Microsoft disclosed the initiative Sunday at the Consumer Electronics Show in Las Vegas.

The aim is to create new, interactive television offerings piped into consumers' homes using the IPTV (Internet Protocol Television) standard.

"We see increased synergy between the breadth of Broadcom product offerings and what Microsoft wants to enable within the whole home DVR environment," said Richard Nelson, VP of marketing for Broadcom's Broadband Communications Group, in a statement.

Microsoft and Broadcom said their collaboration will result in a number of advanced digital television offerings, including easier digital video recording, interactive TV and photo and music sharing services.

Broadcom has captured a healthy share of the set-top box market with its next-generation system-on-a-chip technology.
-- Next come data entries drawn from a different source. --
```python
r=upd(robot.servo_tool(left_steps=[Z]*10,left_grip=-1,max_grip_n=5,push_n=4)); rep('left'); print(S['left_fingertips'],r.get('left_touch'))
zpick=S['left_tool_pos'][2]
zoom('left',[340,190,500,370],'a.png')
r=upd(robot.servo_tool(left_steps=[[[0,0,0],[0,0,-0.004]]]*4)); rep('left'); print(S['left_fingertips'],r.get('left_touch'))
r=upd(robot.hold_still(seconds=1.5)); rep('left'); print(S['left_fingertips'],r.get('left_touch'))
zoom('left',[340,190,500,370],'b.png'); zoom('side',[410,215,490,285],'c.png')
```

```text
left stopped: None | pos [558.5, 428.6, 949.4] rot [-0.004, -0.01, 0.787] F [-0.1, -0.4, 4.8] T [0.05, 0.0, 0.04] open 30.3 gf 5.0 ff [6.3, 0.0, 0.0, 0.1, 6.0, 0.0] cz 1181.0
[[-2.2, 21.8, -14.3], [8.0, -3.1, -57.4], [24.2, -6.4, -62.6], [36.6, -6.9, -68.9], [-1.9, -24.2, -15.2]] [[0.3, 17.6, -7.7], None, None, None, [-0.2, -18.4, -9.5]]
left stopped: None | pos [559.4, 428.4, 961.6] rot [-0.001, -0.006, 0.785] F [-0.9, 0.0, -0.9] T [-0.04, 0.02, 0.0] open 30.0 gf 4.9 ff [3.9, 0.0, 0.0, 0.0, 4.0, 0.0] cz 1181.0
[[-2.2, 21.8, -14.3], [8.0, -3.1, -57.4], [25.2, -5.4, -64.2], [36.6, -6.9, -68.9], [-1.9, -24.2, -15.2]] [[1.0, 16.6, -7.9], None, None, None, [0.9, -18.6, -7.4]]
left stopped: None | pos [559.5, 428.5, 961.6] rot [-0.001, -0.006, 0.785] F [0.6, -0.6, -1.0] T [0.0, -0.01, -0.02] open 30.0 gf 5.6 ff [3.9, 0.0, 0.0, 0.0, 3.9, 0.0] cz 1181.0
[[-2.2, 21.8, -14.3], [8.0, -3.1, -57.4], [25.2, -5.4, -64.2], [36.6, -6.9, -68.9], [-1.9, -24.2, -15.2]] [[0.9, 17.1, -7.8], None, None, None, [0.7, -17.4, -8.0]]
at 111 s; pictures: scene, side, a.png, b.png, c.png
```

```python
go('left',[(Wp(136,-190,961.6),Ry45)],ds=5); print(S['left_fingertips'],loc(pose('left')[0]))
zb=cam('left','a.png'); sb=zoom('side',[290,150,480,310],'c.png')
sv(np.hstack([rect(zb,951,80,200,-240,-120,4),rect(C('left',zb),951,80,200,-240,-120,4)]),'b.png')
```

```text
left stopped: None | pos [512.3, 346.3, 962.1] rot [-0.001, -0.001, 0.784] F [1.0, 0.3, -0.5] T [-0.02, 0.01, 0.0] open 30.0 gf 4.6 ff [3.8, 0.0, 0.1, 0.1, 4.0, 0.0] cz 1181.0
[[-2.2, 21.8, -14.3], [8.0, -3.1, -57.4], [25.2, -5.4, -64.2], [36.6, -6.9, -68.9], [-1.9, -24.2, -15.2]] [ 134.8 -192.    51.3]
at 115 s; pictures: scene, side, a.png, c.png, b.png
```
Its 65-nanometer BCM7405 chip includes built in support for the digital rights management technologies included in Microsoft's Windows Media format -- including DRM 10.

It also supports new video compression standards like VC-1 and H.264.

But the biggest challenges for Microsoft and Broadcom in terms of marketing their offerings may be commercial, not technological.

Most U.S. cable network operators have to date been hesitant to offer anything beyond the most rudimentary interactive services due to concerns that the bandwidth required for those services detracts from the bandwidth available to deliver programming.

The companies may have more success in Europe where interactive TV is better established. Indeed, Microsoft on Sunday said British Telecom will tap the Microsoft, Broadcom alliance for technology for BT's Vision digital television service.